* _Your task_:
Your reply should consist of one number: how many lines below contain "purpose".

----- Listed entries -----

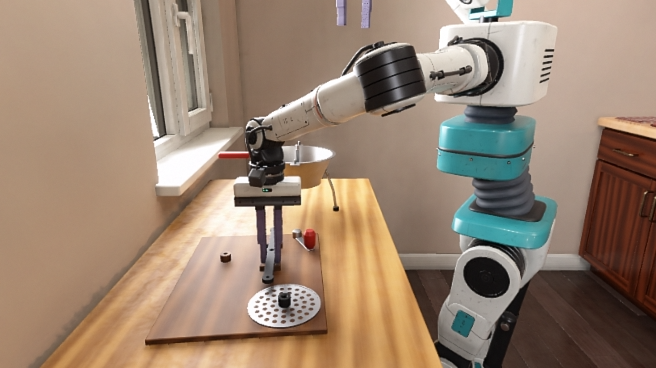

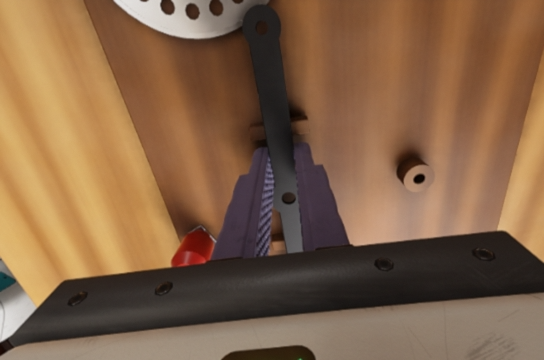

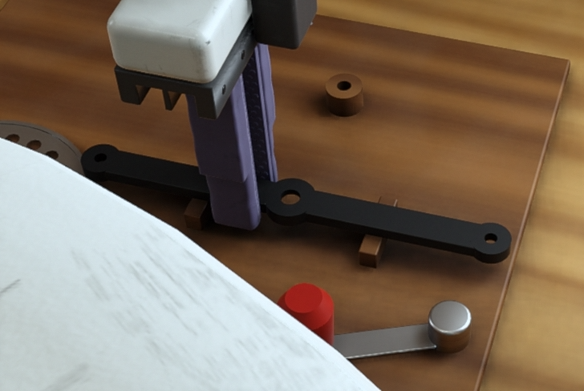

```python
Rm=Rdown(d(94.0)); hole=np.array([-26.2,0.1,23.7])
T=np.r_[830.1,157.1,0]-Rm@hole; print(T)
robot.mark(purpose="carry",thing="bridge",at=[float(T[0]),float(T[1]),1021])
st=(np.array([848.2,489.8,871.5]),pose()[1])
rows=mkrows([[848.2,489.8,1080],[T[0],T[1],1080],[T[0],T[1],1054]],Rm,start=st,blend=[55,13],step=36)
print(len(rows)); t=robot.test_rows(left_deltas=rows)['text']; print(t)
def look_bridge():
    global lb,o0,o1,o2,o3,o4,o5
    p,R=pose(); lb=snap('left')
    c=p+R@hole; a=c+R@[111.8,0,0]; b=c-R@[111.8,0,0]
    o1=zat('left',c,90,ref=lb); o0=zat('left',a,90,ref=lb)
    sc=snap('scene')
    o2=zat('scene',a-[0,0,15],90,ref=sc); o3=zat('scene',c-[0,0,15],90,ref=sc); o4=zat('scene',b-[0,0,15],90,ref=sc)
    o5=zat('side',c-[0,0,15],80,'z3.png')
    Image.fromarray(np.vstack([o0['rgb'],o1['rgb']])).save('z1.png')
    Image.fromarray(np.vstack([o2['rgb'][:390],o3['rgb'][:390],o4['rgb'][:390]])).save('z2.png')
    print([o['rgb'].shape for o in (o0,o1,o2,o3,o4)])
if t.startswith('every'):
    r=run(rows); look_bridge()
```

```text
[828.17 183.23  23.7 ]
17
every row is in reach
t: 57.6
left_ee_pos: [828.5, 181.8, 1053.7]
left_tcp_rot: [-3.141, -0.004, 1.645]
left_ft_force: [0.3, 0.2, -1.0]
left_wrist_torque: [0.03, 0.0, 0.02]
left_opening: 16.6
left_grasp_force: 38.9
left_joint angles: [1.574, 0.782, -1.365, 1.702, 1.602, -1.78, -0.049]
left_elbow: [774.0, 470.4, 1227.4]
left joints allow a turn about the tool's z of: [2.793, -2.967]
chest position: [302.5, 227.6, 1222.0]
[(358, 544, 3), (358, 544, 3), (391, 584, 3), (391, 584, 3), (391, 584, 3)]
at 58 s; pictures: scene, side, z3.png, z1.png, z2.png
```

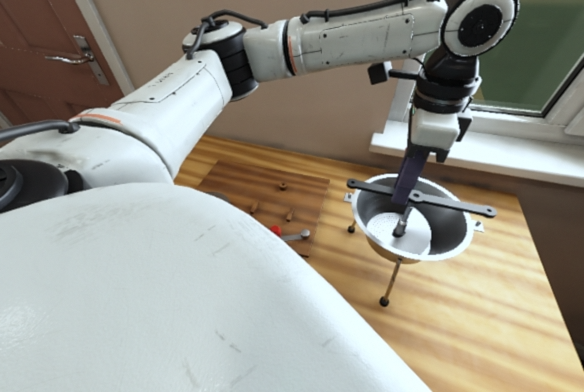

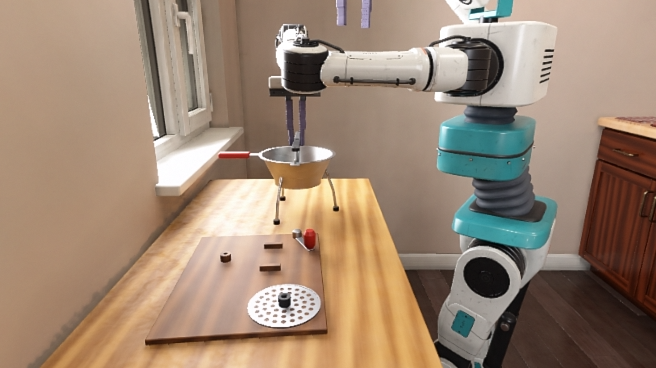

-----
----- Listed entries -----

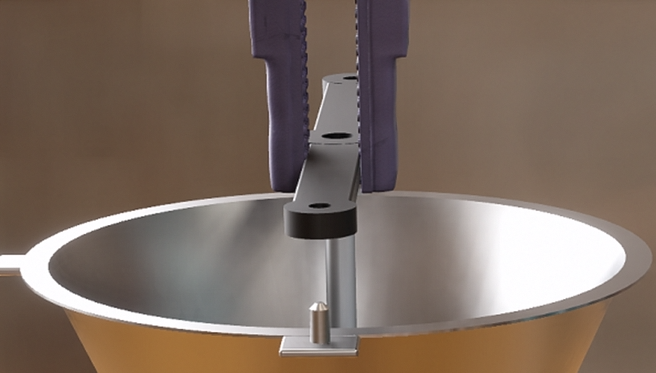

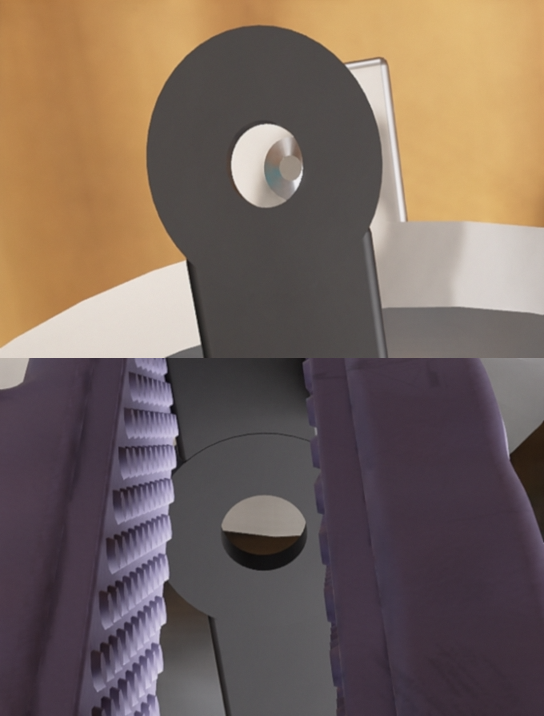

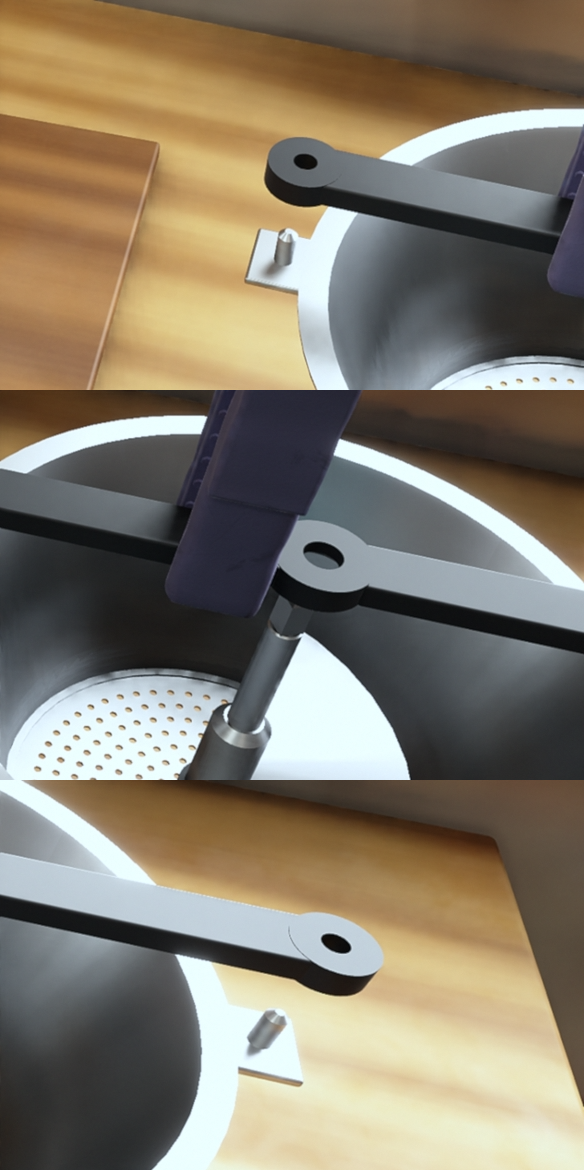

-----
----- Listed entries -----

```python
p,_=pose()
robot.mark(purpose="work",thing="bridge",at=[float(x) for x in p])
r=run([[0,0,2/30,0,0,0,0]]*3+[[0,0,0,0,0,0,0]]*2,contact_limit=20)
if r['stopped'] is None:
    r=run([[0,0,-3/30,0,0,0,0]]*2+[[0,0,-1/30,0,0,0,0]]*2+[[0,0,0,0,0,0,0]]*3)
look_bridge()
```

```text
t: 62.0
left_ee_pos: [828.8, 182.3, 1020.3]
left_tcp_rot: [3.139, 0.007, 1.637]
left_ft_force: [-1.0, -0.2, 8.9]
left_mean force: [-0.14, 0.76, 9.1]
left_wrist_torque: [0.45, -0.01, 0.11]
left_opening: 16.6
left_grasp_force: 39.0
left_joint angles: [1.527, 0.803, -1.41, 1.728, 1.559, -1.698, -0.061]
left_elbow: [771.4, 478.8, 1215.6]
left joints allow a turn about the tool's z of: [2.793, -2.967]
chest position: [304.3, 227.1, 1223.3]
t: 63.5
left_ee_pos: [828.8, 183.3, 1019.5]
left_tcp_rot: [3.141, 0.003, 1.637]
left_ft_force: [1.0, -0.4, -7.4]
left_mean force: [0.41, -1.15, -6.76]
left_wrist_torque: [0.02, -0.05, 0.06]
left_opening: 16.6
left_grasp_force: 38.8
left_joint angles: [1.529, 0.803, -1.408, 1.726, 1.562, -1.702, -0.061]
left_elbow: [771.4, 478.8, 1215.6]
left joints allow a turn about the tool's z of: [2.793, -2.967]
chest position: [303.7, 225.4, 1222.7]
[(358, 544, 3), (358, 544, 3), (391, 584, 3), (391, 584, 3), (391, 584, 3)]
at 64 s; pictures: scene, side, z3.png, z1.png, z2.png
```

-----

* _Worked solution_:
2